3. The lens transmission device as claimed in claim 2, wherein the second side plate includes a main body portion fixedly connected to the upper connecting plate, a mounting plate extending from a side of the main body portion away from the upper connecting plate to the driving assembly in a bending manner, and a third through hole penetrating through the mounting plate; the supporting table and the mounting plates are arranged at intervals relatively, the fixing rod extends to the upper connecting plate in an abutting mode through the third through hole, and the piezoelectric patches are clamped and fixed between the supporting table and the mounting plates.

4. A lens driving device according to claim 2 or 3, wherein the piezoelectric sheet is made of any one of piezoelectric single crystal, piezoelectric polycrystal and organic piezoelectric material.

5. The lens driving apparatus as claimed in claim 1, wherein the driving assembly further includes a fixing bracket including first and second plates fixed to opposite ends of the screw, respectively, and a fixing plate connecting the first and second plates and spaced apart from the screw.

6. The lens driving device as claimed in claim 5, wherein the driving assembly further includes a second guide rod spaced apart from and parallel to the screw, two ends of the second guide rod are fixed to the first plate and the second plate, respectively, and the slider is sleeved on the second guide rod and forms a sliding connection.

7. The lens driving device as claimed in claim 2, wherein the driving device includes a first motor and a first reducer connected to an output end of the first motor and coaxially disposed, and the screw is connected to an output end of the first reducer and coaxially disposed.

8. The lens driving device as claimed in claim 7, wherein the driving device further includes a second motor, and the rotating shaft is connected to an output end of the second motor and is coaxially disposed.

9. The lens driving device as claimed in claim 8, wherein the driving device further includes a second speed reducer connected to and coaxially disposed with an output end of the second motor, and the rotation shaft is connected to and coaxially disposed with an output end of the second speed reducer.

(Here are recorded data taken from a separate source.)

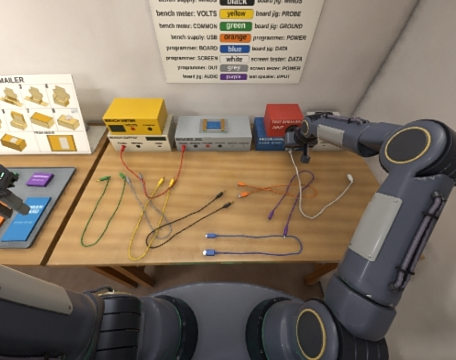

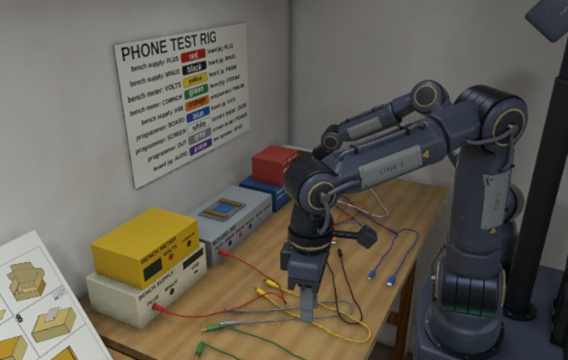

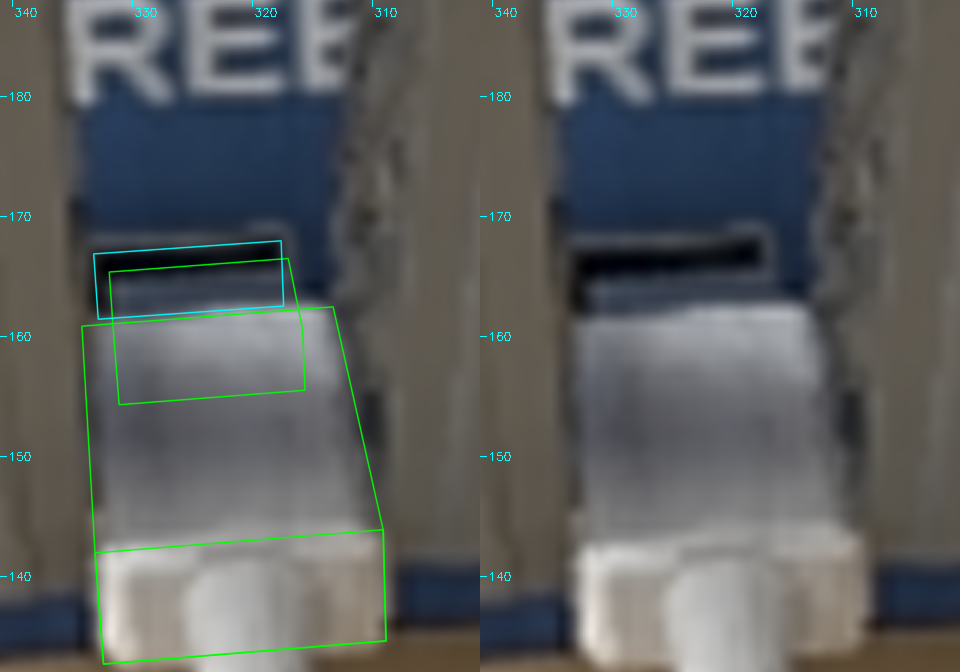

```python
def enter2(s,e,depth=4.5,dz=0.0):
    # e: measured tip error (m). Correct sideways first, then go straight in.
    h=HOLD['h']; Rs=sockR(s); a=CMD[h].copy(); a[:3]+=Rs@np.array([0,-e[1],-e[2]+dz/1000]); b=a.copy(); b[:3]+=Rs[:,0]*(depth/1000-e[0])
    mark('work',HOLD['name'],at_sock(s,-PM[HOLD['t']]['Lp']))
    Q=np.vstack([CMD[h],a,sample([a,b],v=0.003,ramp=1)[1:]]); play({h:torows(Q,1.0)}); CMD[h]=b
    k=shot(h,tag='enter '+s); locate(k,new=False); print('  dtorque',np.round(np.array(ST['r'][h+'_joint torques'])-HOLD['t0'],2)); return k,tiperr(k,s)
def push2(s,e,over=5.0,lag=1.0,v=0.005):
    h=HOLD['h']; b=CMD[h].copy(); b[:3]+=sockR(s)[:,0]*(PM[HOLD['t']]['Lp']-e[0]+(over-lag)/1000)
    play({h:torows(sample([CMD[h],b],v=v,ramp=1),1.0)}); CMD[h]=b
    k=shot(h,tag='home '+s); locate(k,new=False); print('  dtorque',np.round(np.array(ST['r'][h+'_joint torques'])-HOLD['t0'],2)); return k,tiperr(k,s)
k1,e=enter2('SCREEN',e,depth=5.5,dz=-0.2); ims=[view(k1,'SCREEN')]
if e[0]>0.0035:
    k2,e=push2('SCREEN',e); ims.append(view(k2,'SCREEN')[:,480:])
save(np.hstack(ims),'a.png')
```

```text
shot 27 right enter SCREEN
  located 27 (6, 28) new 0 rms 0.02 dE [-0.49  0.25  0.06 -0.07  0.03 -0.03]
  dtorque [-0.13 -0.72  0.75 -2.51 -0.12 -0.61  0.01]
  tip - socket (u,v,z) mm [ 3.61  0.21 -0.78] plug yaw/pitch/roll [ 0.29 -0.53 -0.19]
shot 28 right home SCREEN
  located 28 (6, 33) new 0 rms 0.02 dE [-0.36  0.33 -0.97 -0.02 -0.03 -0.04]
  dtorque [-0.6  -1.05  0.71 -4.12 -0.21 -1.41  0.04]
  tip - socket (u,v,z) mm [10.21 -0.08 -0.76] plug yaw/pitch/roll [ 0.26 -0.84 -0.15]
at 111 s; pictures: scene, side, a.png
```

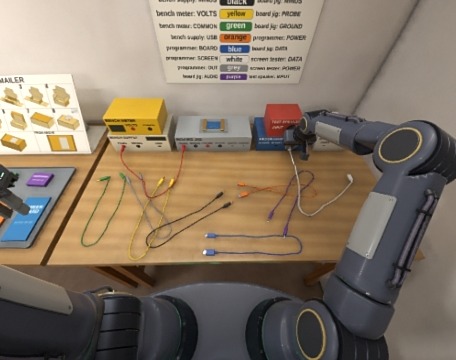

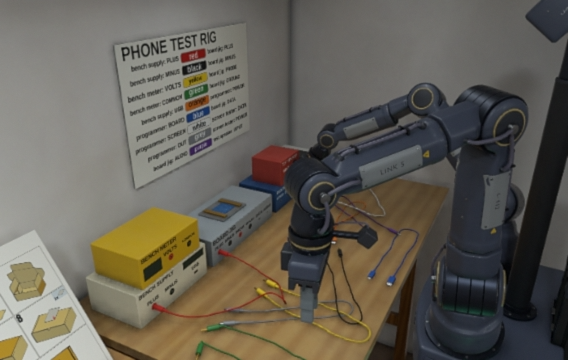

10. A mobile terminal, comprising a housing having a receiving space and the lens driving device according to any one of claims 1 to 9 installed in the receiving space, wherein the housing has a through hole penetrating through the housing, the lens module is disposed opposite to the through hole, and the driving component pushes the lens module out of the receiving space or retracts into the receiving space through the through hole by the supporting component.